Comparing Decision Tree models

In [ ]:
# training performance comparison

models_train_comp_df = pd.concat(
    [
        decision_tree_perf_train.T,
        decision_tree_tune_perf_train.T,
        decision_tree_post_perf_train.T,
    ],
    axis=1,
)
models_train_comp_df.columns = [
    "Decision Tree sklearn",
    "Decision Tree (Pre-Pruning)",
    "Decision Tree (Post-Pruning)",
]
print("Training performance comparison:")
models_train_comp_df
Training performance comparison:
Out[ ]:
Decision Tree sklearn Decision Tree (Pre-Pruning) Decision Tree (Post-Pruning)
Accuracy 0.99403 0.99403 0.89653
Recall 0.98655 0.98655 0.90241
Precision 0.99538 0.99538 0.80789
F1 0.99095 0.99095 0.85254
In [ ]:
# testing performance comparison

models_test_comp_df = pd.concat(
    [
        decision_tree_perf_test.T,
        decision_tree_tune_perf_test.T,
        decision_tree_post_test.T,
    ],
    axis=1,
)
models_test_comp_df.columns = [
    "Decision Tree sklearn",
    "Decision Tree (Pre-Pruning)",
    "Decision Tree (Post-Pruning)",
]
print("Test performance comparison:")
models_test_comp_df 
Test performance comparison:
Out[ ]:
Decision Tree sklearn Decision Tree (Pre-Pruning) Decision Tree (Post-Pruning)
Accuracy 0.99403 0.87078 0.86775
Recall 0.98655 0.80411 0.85207
Precision 0.99538 0.79644 0.76421
F1 0.99095 0.80026 0.80575

Post-Pruned has higher F1 value and difference between precision and recall is high.
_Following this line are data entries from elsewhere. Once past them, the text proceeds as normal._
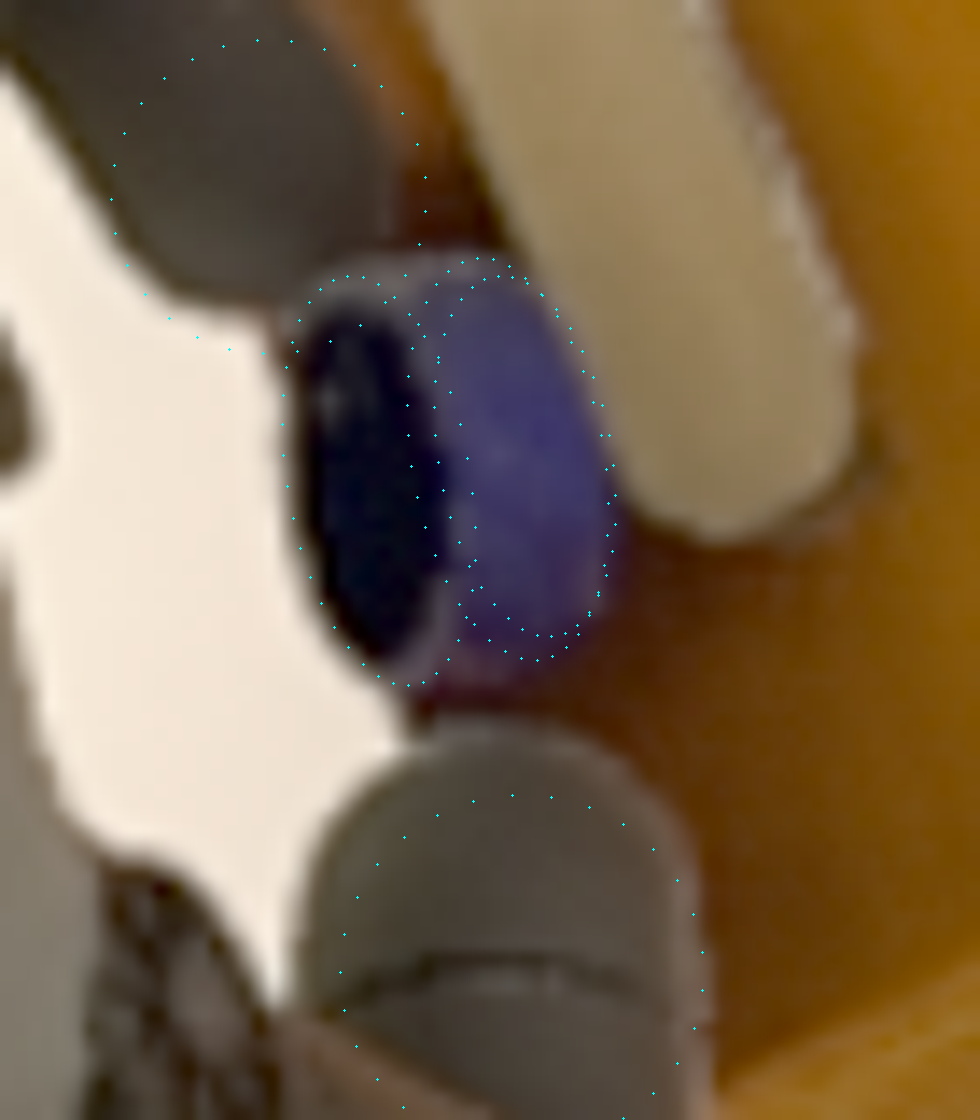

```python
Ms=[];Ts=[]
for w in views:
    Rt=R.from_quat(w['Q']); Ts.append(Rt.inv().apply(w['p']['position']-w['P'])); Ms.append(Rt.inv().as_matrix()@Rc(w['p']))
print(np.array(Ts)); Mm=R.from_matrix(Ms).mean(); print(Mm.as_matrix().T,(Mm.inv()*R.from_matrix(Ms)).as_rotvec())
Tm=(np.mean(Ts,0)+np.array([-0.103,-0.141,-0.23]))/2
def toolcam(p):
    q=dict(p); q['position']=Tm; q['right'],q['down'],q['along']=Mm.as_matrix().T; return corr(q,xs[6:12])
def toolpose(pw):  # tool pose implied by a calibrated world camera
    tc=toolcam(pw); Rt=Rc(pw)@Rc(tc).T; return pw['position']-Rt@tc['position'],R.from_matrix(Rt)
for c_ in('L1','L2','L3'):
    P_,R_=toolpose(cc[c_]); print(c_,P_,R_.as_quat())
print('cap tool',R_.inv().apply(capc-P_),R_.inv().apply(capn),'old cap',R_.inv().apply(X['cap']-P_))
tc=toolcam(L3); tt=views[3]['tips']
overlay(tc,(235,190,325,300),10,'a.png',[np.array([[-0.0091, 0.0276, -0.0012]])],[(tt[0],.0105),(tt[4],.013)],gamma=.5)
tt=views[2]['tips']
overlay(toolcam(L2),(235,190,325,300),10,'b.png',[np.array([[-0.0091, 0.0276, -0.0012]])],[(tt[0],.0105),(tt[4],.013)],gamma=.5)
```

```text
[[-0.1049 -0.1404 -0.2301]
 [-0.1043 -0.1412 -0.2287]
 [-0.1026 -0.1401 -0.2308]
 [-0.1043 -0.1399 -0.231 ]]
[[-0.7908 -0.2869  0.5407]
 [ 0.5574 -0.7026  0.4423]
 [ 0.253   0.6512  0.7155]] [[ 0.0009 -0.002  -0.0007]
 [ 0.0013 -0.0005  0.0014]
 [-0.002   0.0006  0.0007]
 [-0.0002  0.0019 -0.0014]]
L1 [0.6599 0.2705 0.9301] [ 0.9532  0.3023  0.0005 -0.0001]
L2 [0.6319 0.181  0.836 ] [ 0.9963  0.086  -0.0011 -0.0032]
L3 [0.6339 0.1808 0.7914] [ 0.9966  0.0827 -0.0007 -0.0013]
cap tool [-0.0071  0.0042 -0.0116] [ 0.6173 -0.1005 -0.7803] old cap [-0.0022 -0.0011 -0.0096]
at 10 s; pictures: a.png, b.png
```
Pre-Prunned - Difference between precision and recall are normal.

Hotel should use Pre-prunned model

Actionable Insights and Recommendations

  • What profitable policies for cancellations and refunds can the hotel adopt?
  • What other recommedations would you suggest to the hotel?

Insights -

Lead time and Average price per room have positive correlation with cancelled bookings.

Number of special requests have negative correlation with cancelled bookings.
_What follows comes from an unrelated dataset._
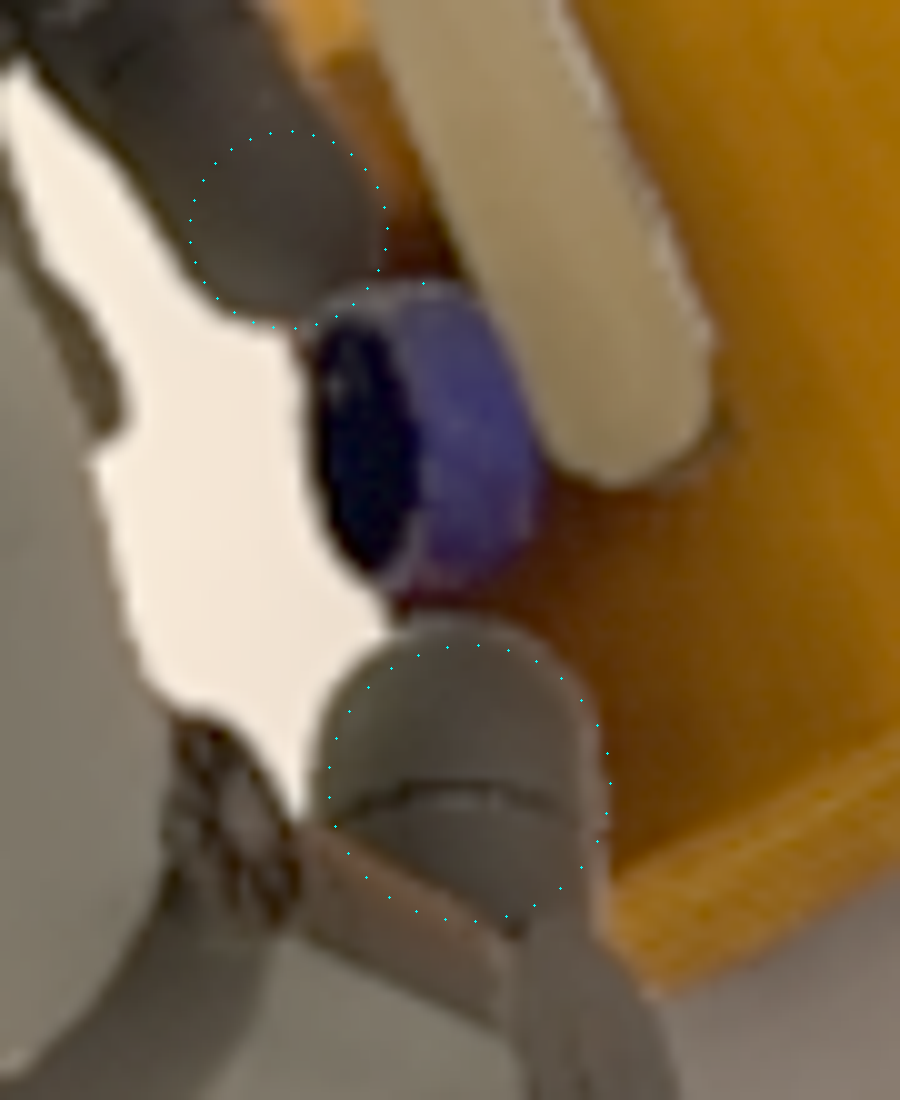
Decision tree seems to be the better model to determine predictions of cancellations than logistic regression.

Recommendations -

Hotel needs to work on lead time, average price per room and number of special requests to keep up brand equity.

Customers can be notified of lead time and they can be asked for any special requets before stay.

Special amenities list can be provided after booking to reduce chances of cancellation.

Depending on the Lead time, average price per room can be adjusted to attract more customers to the hotel.

Depending on the number of special requests, hotel can adjust the average price per room to maintain resources and brand equity.

Hotel can come up with policies on cancellations or refunda based on lead time.